Impairment was also recognised on various CGUs of the Dalkia group. In Poland for example, the recoverable value of Dalkia entities was significantly affected by lower income prospects than forecast in previous years, masking the impact of higher compliance investments. Impairment of €(55) million was therefore recognised in respect of these assets, including €(8) million on goodwill.
Impairment on other CGUs during 2019 resulted from specific situations, for example:
Impairment has also been recognised on other individual assets, for the combined total of €(27) million.
Due to the integrated management and interdependence of the different generation facilities that make up the French fleet (nuclear, thermal and hydropower plants), independently of their maximum technical capacities, the Group considers the entire fleet as a single CGU. This CGU does not include any goodwill.

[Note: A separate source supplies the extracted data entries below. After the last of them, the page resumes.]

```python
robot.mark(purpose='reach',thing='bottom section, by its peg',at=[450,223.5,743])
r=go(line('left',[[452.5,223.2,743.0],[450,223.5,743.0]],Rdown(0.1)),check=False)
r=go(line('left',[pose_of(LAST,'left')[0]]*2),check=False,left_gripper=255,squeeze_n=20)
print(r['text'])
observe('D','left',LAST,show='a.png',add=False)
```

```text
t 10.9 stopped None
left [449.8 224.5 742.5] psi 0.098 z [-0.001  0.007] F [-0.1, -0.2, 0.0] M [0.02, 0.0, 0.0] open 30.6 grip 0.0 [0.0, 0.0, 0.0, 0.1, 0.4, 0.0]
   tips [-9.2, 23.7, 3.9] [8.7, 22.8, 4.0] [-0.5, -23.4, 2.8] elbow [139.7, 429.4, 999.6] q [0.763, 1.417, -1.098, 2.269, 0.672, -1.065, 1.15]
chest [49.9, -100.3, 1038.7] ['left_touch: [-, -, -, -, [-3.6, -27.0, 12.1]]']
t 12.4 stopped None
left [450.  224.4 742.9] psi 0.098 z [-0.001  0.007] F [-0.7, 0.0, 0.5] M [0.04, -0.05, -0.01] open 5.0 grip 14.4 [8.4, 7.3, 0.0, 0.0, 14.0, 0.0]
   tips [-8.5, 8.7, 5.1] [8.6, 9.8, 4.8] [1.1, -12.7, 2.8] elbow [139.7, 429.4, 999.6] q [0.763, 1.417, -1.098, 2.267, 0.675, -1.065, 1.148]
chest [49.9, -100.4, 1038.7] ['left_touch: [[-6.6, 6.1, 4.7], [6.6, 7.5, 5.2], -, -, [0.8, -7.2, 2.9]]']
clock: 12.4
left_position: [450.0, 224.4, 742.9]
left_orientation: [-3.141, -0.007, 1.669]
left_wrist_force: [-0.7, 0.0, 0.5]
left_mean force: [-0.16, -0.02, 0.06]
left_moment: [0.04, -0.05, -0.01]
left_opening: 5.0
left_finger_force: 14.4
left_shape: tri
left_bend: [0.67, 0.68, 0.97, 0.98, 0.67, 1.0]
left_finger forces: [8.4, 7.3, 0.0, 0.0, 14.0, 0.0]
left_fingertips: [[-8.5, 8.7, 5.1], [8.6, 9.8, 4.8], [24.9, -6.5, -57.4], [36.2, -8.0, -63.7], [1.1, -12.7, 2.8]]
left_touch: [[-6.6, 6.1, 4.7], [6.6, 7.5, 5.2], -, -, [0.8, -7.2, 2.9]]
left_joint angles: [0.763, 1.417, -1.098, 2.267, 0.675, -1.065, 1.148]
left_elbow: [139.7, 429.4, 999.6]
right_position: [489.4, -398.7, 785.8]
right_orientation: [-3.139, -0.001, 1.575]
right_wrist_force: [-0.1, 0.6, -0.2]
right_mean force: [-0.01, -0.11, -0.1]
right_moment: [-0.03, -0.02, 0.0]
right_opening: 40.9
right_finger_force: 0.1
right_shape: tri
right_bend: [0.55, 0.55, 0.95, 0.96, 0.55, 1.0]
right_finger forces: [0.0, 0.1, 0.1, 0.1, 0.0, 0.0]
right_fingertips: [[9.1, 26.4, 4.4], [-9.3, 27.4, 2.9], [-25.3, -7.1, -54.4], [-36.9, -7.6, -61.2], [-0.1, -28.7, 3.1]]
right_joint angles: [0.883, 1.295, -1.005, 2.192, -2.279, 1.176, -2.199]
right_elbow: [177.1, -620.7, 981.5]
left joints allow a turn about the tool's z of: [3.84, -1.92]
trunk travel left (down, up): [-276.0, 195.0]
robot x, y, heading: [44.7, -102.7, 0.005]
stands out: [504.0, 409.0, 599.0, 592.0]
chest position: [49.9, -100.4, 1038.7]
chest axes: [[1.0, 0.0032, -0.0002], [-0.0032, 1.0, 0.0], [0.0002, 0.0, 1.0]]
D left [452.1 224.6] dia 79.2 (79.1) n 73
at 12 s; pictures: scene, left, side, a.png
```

Even when there is no indication of any loss of value, an impairment test is performed due to the highly significant value of this CGU in the Group’s financial statements and its substantial exposure to market prices since the “yellow” and “green” regulated tariffs were discontinued on 1 January 2016.
The recoverable value of the generation fleet is estimated by discounting future cash flows under the Group’s usual methodology, described in note 1.3.14, over the assets’ useful life, using an after-tax WACC of 5.1% at 31 December 2019. For nuclear assets currently in operation (except for Fessenheim), the Group’s benchmark model assumes that the useful life is extended to 50 years, in line with its industrial strategy. The nuclear capacity remains subject to a ceiling of 63.2GW in the test, consistent with France’s energy transition law.
The capacity revenue assumptions used in the test are higher than the previous year, in line with the system fundamentals analysis in the benchmark scenario. The average auction price achieved in 2019 was €19.5/KW.
The impairment test takes into consideration the latest forecasts concerning Flamanville 3 (see note 3.1.1) which adjusted the schedule, setting the fuel loading date in late 2022, and revised the estimated cost of construction to €12.4 billion in 2015 euros, excluding borrowing costs, an increase of €1.5 billion from the previous estimate. The test takes into consideration the fact that most of these additional costs will be included in other operating income and expenses.
The test results indicated a significant positive difference between the recoverable value and the book value of the generation fleet in France. The margin resulting from the test is higher than at 31 December 2018, as the higher costs and deferred commissioning of Flamanville 3 were outweighed by favourable effects, essentially concerning the lower discount rate and the positive effect of cash outflows in 2019.
The key assumptions used in the test include the useful life of nuclear assets, the long-term price scenario, the discount rate, developments in costs and investments, and the assumed capacity revenue. Each of these assumptions has been subjected to a sensitivity analysis, which does not call into question the existence of a positive difference between the recoverable value and book value. The test conducted at 31 December 2019 also takes into consideration the sensitivity associated with early closure proposals for certain nuclear units, as set out in the proposed multi-year energy programme. This did not affect the conclusions of the test.
The Group also booked €(24) million of impairment in respect of the decision to discontinue two projects, one hydropower project and one IT development project.
The impairment test applied to Luminus did not indicate any risk of impairment. However, the margin resulting from the test is adversely affected by the Tihange 2 and 3 and Doel 3 and 4 nuclear assets, in which Luminus owns a 10.2% share.
Finally, impairment of €(73) million was booked in respect of associates at 31 December 2019. Details are given in note 26.
Other income and expenses amount to €(185) million for 2019. They include the €(30) million cost of the ERO 2019 employee shareholding offer undertaken during the first half of 2019 (see below), restructuring expenses in certain Group entities, and other items which are operating income and expenses by nature but of non-significant amounts individually.
Other income and expenses amounted to €(105) million for 2018, mainly including a gain of €755 million on the sale of Dunkerque LNG and an allocation of €(737) million to provisions for onerous contracts associated with the long-term contract with Dunkerque LNG, giving a net impact of €18 million. Other income and expenses also included €(36) million of exceptional solidarity bonuses in France, and €(15) million resulting from the adjustment of EDF Energy’s guaranteed minimum pension scheme.
The Employee Reserved Offer (ERO) followed a decision by the Board of Directors of EDF on 4 April 2019 concerning the principle of an employee shareholding operation. This was carried out by the sale of 7,704,974 existing shares by the State to EDF which immediately sold them to eligible employees, former employees and retired employees. This operation does not constitute a capital increase for the Group.
The sale price for these shares was fixed on 20 June 2019. It included a discount of 20% on the reference price based on the volume-weighted average price of EDF shares traded on Euronext Paris for the twenty trading days preceding the day when the price was set.
The shares were delivered on 16 July 2019.